Thursday, September 27, 2007

Simulated Cyberattack Shows Hackers Blasting Away at the Power Grid


The Associated Press has obtained a video made for the Department of Homeland Security that shows a simulated hacker attack on a power station that doesn't end well for a turbine. In the video the latter goes spinning out of control and spits out pieces of the turbine as well as smoke before it, presumably, dies a noisy, dramatic death (see photo at right).

The test attack, conducted in March by the Idaho National Laboratory for DHS, exploited a programming vulnerability in SCADA systems (Supervisory Control and Data Acquisition systems), the computer systems that control electric, water and chemical plants throughout the U.S. The test was intended to show how a remote digital attack by hackers could cause real-world damage beyond the computer used to conduct the attack.

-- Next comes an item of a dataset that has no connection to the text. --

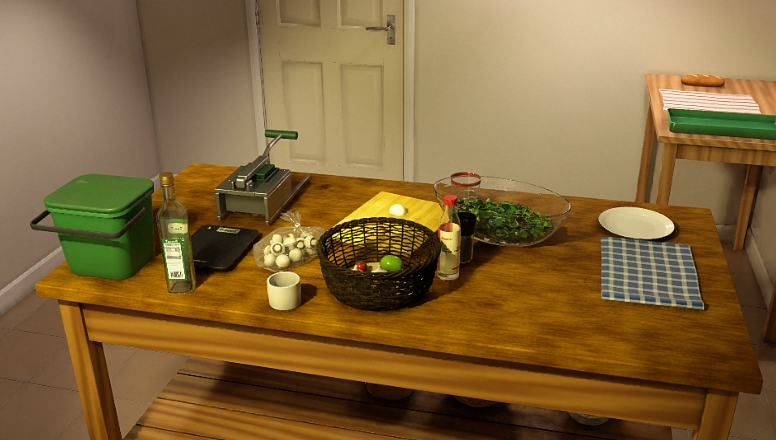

The programming flaw has since been fixed, but that doesn't mean other flaws don't exist. SCADA systems were never designed with security in mind and have long been considered vulnerable to attack. Government officials claimed in 2002 that they had uncovered evidence that members of al Qaeda had explored vulnerabilities in SCADA systems in order to conduct such attacks on utilities.

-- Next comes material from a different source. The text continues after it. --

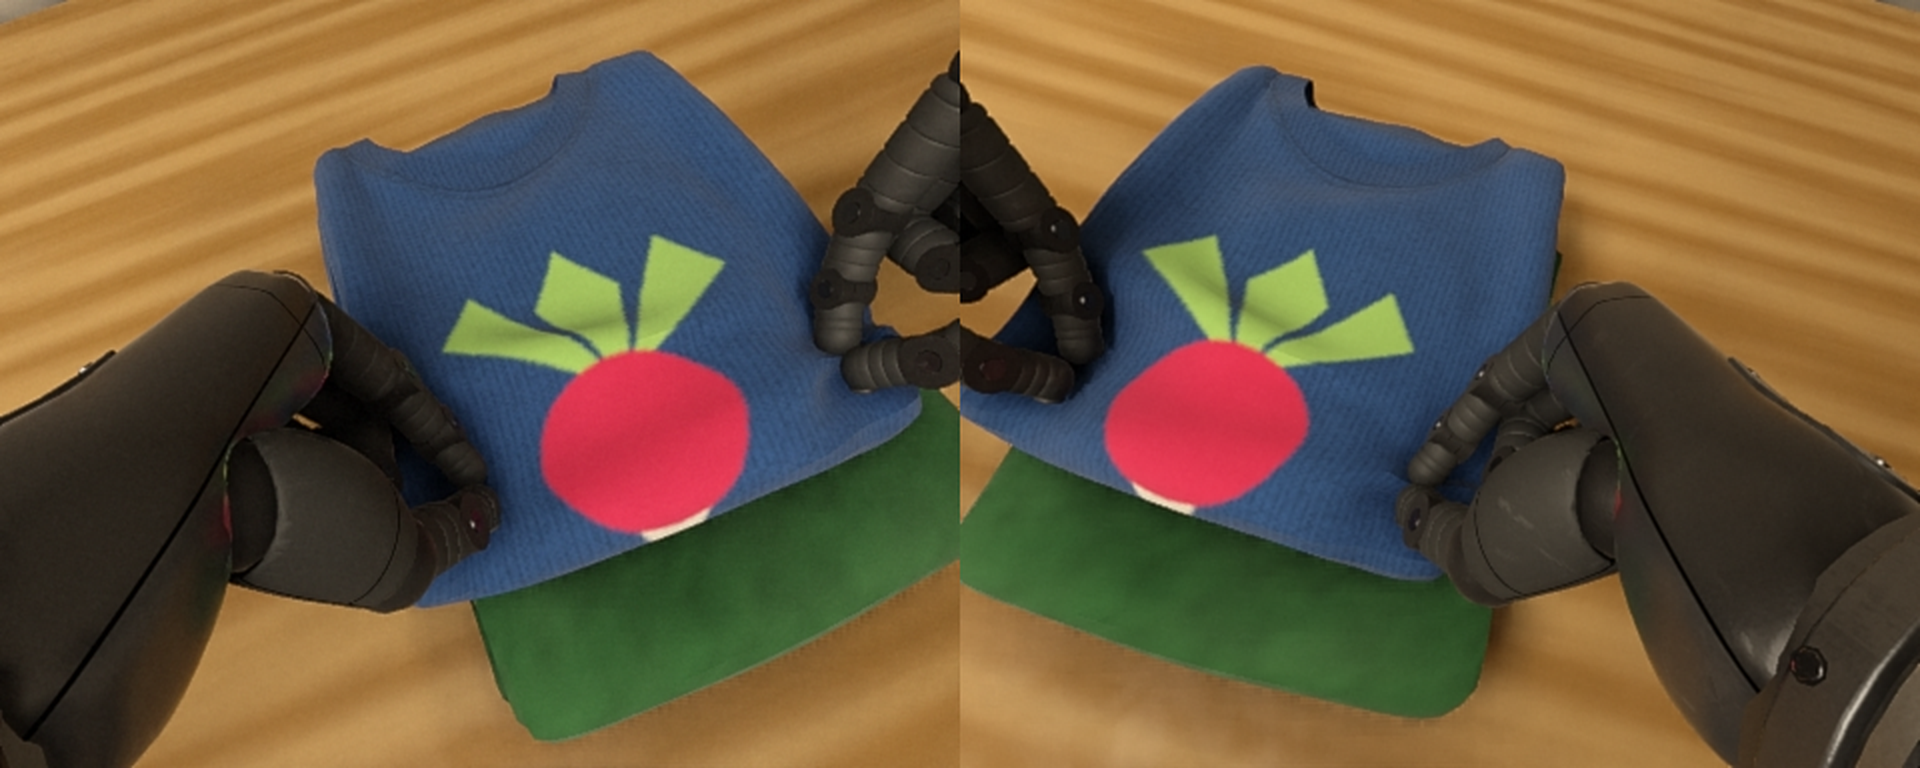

But experts have always disagreed about the degree of damage a remote attacker could do to the power grid or water system via computer or the likelihood that someone would even choose such an attack as opposed to a physical attack with a bomb or other sabotage method that would be far more effective.

Unfortunately, cybarmageddonists are likely to seize this story and spin it wildly out of control to monger fear, ignoring a few comments in the AP story that suggest the demonstration may have exaggerated the risk.